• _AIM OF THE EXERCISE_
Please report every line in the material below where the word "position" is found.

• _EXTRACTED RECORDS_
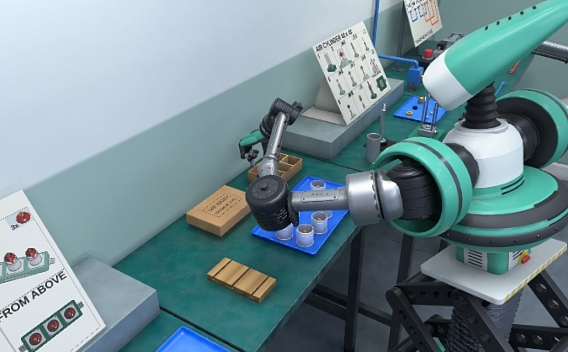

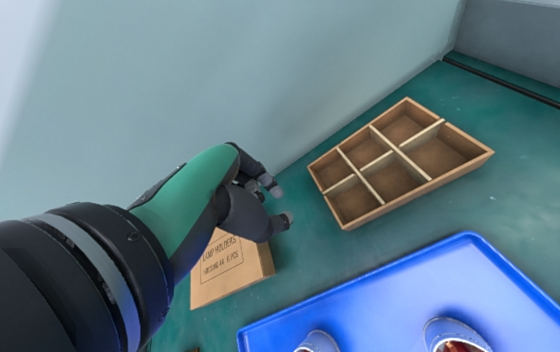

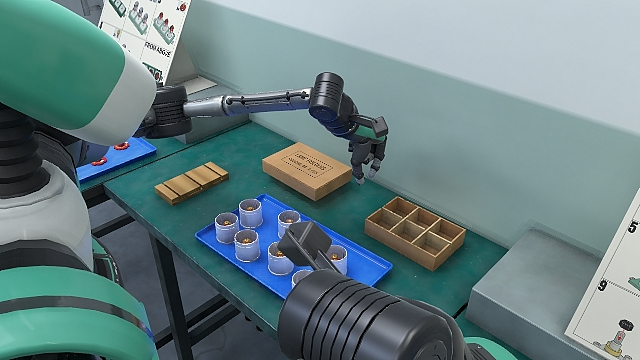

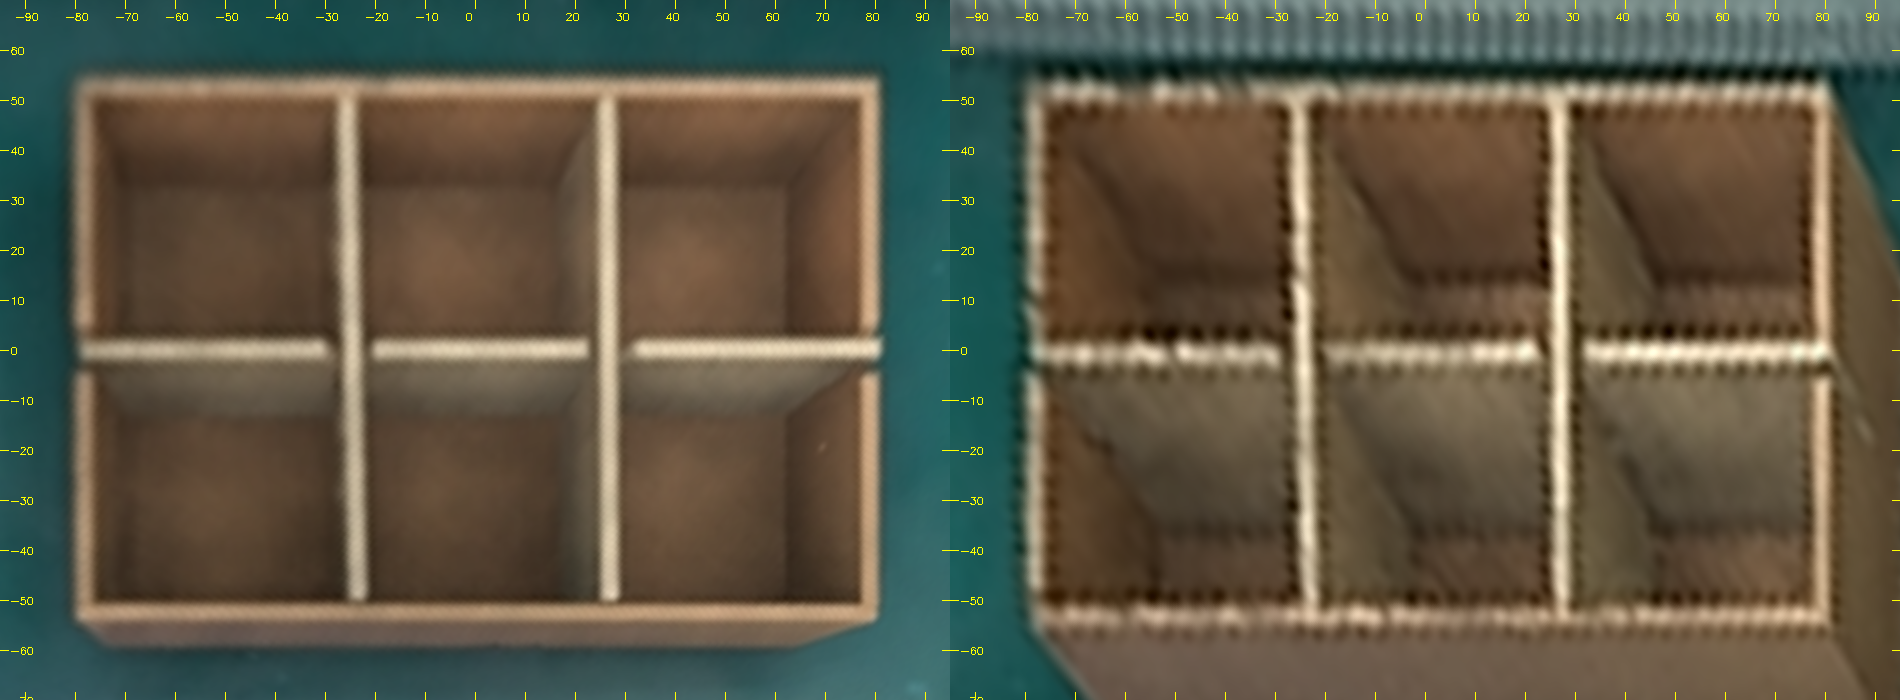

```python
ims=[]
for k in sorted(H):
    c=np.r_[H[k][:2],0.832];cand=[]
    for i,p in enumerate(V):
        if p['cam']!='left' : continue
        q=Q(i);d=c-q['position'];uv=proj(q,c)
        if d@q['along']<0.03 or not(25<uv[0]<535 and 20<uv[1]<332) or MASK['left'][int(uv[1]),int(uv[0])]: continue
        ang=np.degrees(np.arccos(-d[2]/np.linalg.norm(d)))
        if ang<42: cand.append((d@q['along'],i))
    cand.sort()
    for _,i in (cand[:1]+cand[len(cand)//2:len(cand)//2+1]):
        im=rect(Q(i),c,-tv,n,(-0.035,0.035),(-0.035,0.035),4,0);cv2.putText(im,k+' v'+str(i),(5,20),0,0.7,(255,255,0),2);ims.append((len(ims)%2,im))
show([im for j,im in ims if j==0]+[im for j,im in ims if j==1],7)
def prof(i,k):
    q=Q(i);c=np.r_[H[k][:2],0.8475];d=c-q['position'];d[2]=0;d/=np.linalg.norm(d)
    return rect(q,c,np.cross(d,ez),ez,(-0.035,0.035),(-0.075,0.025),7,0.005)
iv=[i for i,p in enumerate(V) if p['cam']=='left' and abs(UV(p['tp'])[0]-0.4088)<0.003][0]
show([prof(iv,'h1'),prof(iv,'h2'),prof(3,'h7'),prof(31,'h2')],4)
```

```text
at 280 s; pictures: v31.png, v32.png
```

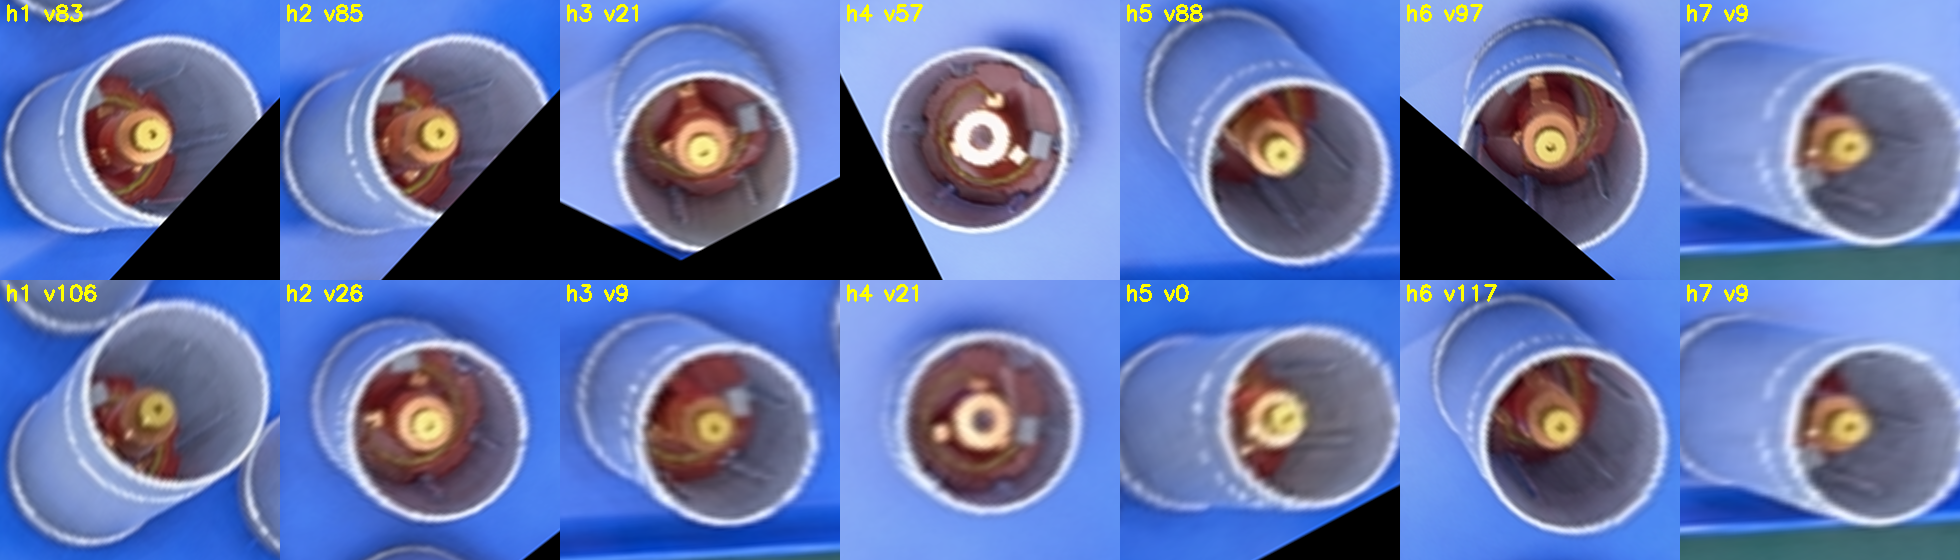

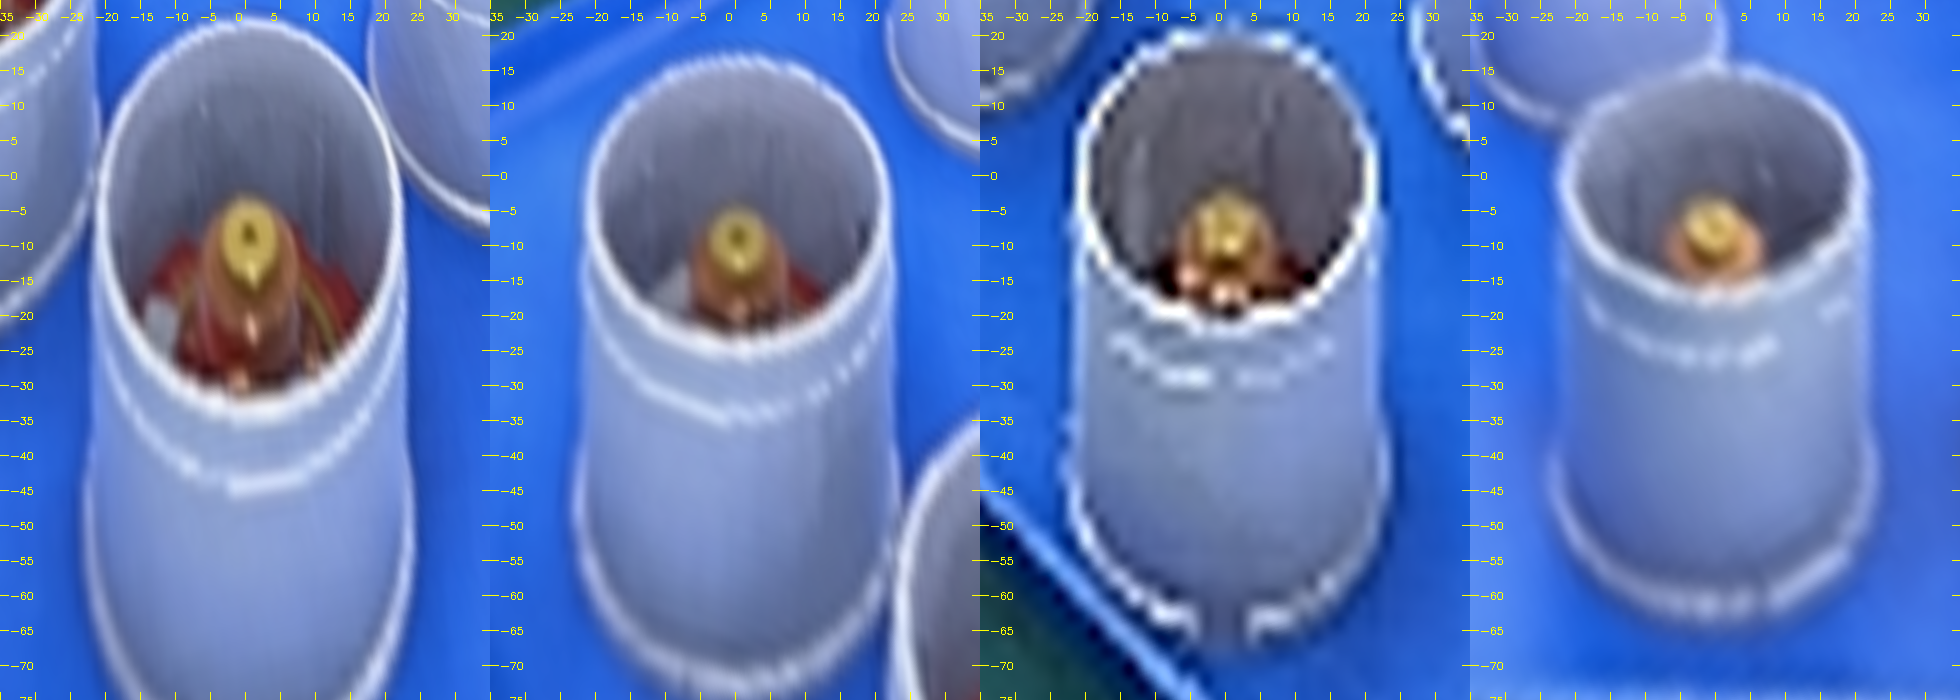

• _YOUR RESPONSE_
        q=Q(i);d=c-q['position'];uv=proj(q,c)
    q=Q(i);c=np.r_[H[k][:2],0.8475];d=c-q['position'];d[2]=0;d/=np.linalg.norm(d)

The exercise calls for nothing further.